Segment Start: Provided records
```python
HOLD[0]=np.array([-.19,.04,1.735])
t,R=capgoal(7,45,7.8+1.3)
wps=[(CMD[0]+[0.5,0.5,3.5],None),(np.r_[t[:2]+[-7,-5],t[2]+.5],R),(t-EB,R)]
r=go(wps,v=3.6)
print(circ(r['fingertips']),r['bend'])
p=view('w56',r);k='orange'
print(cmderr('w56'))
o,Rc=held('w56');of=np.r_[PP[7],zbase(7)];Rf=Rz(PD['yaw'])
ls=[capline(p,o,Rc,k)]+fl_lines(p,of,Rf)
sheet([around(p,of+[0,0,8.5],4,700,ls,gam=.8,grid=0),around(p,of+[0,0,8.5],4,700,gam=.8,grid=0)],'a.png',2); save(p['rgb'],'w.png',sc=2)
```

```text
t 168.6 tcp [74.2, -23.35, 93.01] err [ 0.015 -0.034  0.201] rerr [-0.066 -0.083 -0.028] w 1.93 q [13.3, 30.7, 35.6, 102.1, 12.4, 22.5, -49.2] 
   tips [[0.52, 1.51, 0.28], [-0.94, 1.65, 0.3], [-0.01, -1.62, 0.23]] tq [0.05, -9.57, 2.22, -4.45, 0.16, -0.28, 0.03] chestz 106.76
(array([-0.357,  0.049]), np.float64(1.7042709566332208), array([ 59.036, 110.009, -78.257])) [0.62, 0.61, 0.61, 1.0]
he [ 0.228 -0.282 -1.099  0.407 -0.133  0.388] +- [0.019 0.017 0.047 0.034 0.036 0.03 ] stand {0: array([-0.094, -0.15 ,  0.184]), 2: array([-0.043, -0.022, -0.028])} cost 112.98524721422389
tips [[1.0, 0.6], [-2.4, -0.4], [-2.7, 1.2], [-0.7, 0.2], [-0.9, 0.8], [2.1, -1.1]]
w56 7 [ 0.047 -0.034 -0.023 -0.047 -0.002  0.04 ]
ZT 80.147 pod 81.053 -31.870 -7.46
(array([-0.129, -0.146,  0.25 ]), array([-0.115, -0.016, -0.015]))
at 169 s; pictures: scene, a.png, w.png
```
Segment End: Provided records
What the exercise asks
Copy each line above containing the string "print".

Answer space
print(circ(r['fingertips']),r['bend'])
print(cmderr('w56'))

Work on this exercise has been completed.